For the less daring, designers suggest trying the metallic or shiny look in shoes or a handbag. Shoe designer Christian Louboutin estimates that a third of his spring collection features some sort of “mirrored shine”, up from 10% last spring.
Runway:Short trapeze dress
Reality:Less-extreme A-line in dresses and coats
This tent-like silhouette, which popped up in Europe in fall 2006 shows by labels such as Lanvin and Balenciaga, dominated New York designers’ spring collections. The versions hitting stores now tend to be tamer than the exaggerated triangular runway creations.
Boutique chain Intermix is showing jumper-like trapeze dresses by up-and-coming brands like Privee that are more like mod shifts. Banana Republic has cropped “swing” jackets that flare out gently from the shoulder—the retailer is showing them with skinny pants. Madison Riley, strategist with consulting firm Kurt Salmon Associates, thinks the styles will sell because they’re less fitted and “more flattering to more people”.

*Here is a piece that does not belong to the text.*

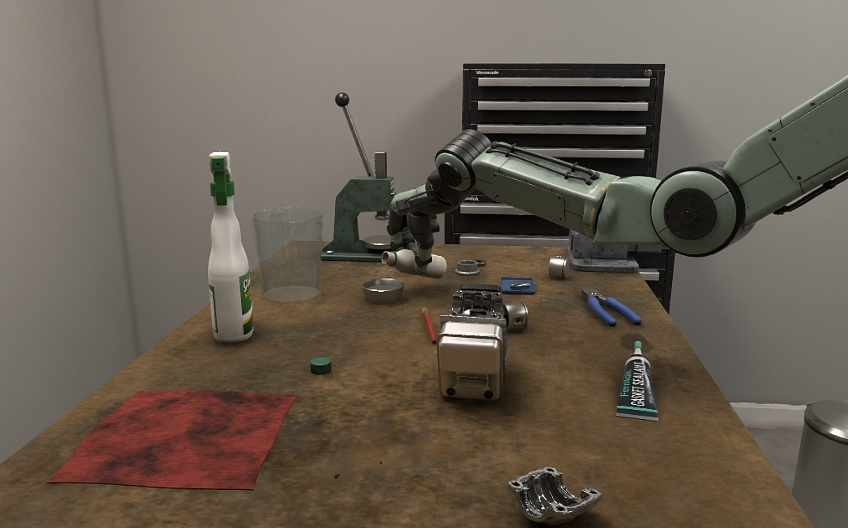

Runway:Massive prints in loud colours
Reality:Slightly less massive prints
Many dresses and separates are appearing in graphic patterns that recall the bold prints of Pucci and Marimekko. Diane von Furstenberg is selling wrap, shift and trapeze dresses in big geometric patterns in white, orange, yellow and pink. Neiman Marcus has a $290 (Rs12,786) pair of Just Cavalli white jeans with a red floral pattern—one flower covers almost half the back side. Ann Taylor has dresses with patterns that are 12 or 13 inches long, about twice the size of those it usually carries. While retailers are betting the look will feel fresh, Burke says large prints “can be overwhelming”. Gili Rashal, a personal shopper in Sherman Oaks, California, says most women avoid them.

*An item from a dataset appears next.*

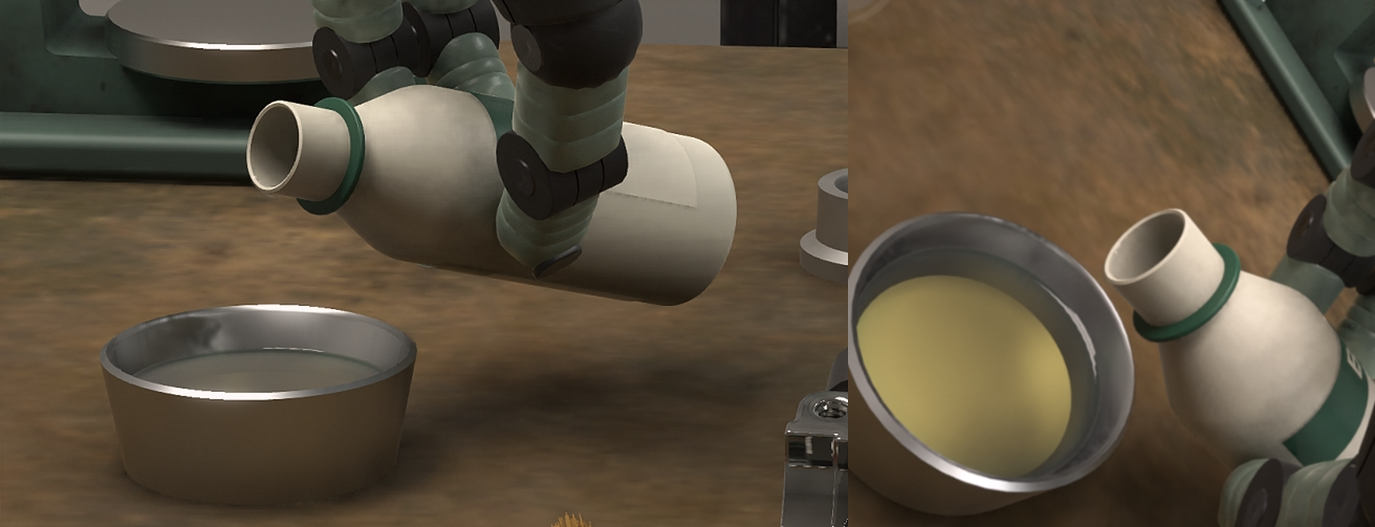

Runway:Super-high wedges with architectural heels
Reality:Some showy styles, but ballet flats may sell better
Platform wedges have come back over the past year and now have more details such as cut-outs in the heels. Chanel has a $4,650 (Rs2,05,023) 3.5-inch high wedge whose heel is dotted with gold and silver crystals and has a cut-out you can see through. Piperlime.com is selling a $145 (Rs6,393) Vince Camuto wedge with a large hole cut out of its wooden heel. A tamer option: ballet flats—especially in silver or bright-coloured patent leather—which can be a good match for mod looks.
Clear plastic is also big in shoes. Saks Fifth Avenue has $890 (Rs39,240) Brian Atwood sling backs with 4-inch lucite heels. At Christian Louboutin, one style has a clear plastic front with a grosgrain bow affixed to it. “You can barely see the shoe,” the designer says.
Rashal predicts that wedges and flats will be popular, but says that lucite heels can be “trashy and cheapen the look, even if it’s a high-end shoe”. She suggests that these should be reserved for the evening and paired with tailored dresses.